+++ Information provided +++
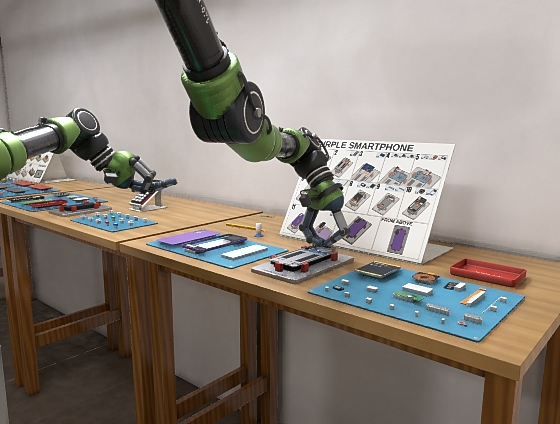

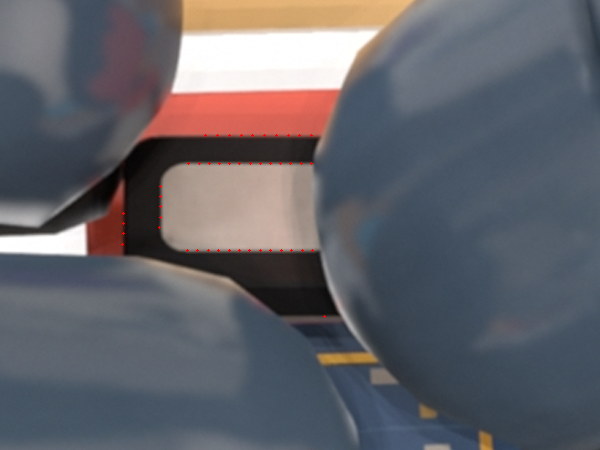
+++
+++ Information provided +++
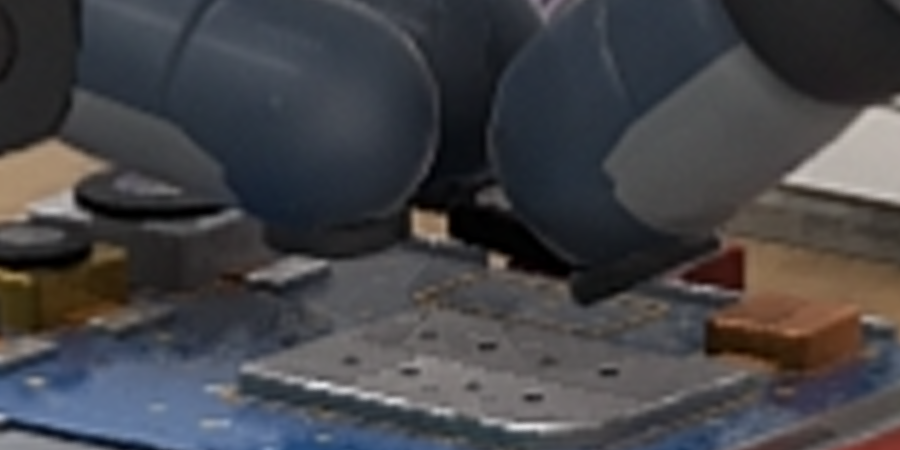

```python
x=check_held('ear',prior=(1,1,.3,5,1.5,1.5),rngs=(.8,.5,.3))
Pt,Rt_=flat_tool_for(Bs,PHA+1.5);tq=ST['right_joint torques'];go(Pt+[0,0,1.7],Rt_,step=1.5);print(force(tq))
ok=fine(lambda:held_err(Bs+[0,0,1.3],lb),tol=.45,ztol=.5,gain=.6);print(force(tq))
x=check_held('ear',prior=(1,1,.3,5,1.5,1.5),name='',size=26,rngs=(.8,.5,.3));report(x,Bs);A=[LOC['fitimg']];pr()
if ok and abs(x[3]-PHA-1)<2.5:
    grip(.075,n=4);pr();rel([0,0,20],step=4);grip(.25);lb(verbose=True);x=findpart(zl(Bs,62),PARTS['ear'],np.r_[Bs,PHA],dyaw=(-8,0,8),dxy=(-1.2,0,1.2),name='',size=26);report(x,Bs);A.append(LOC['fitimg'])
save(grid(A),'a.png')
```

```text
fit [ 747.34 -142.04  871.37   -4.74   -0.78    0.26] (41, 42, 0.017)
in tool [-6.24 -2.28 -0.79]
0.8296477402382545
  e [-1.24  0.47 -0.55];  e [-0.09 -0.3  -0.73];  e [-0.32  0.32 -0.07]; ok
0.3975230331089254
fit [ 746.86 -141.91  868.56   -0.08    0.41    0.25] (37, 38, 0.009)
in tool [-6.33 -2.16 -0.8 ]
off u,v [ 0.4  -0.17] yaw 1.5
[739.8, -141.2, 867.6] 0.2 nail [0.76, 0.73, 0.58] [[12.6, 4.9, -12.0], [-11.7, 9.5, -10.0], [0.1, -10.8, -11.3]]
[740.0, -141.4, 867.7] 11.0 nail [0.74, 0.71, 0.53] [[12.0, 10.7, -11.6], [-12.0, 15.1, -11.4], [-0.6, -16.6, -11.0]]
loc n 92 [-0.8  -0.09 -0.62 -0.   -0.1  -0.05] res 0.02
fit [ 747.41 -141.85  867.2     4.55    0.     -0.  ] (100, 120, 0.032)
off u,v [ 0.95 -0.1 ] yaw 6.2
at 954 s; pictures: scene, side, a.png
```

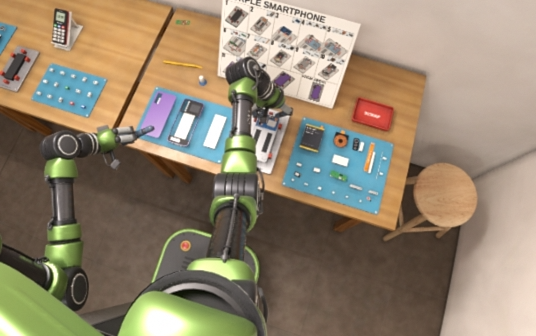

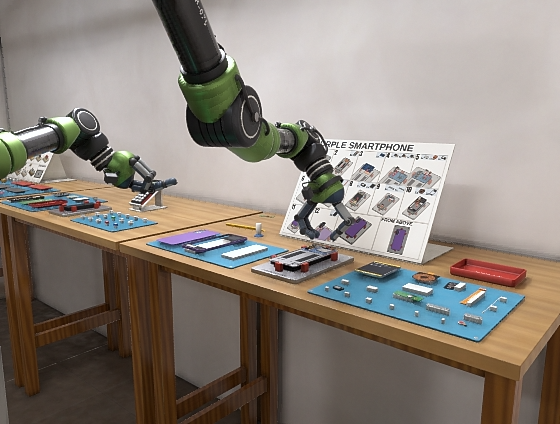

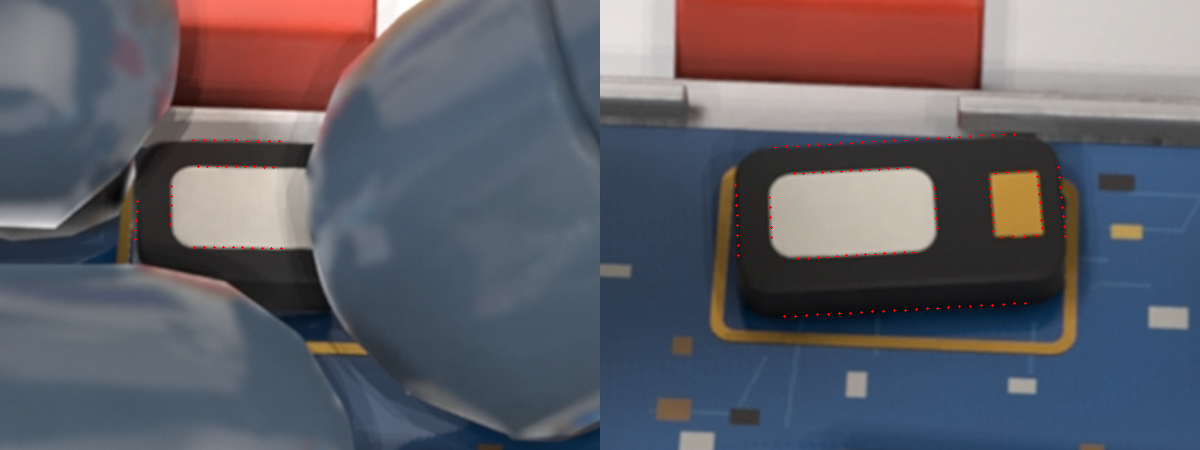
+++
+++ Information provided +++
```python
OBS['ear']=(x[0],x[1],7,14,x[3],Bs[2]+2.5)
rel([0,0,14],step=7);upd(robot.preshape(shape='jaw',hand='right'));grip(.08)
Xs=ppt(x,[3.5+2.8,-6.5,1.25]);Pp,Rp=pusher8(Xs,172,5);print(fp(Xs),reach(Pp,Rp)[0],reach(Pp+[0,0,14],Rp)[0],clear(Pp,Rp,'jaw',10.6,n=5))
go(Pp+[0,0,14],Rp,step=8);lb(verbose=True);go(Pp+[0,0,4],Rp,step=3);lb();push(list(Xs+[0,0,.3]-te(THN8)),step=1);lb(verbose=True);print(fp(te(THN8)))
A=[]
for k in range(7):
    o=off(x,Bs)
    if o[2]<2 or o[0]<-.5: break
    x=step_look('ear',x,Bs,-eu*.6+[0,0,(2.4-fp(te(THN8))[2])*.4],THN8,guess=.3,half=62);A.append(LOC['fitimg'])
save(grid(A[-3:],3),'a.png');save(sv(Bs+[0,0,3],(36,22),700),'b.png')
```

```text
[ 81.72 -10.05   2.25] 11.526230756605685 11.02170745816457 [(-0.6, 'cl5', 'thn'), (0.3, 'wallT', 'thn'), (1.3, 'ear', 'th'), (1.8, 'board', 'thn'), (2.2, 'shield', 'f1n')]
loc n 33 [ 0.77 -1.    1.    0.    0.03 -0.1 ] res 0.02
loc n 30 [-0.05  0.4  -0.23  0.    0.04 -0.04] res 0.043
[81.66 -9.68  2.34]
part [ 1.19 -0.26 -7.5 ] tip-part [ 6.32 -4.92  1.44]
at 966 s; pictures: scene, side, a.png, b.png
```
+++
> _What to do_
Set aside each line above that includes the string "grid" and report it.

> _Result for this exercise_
save(grid(A),'a.png')
save(grid(A[-3:],3),'a.png');save(sv(Bs+[0,0,3],(36,22),700),'b.png')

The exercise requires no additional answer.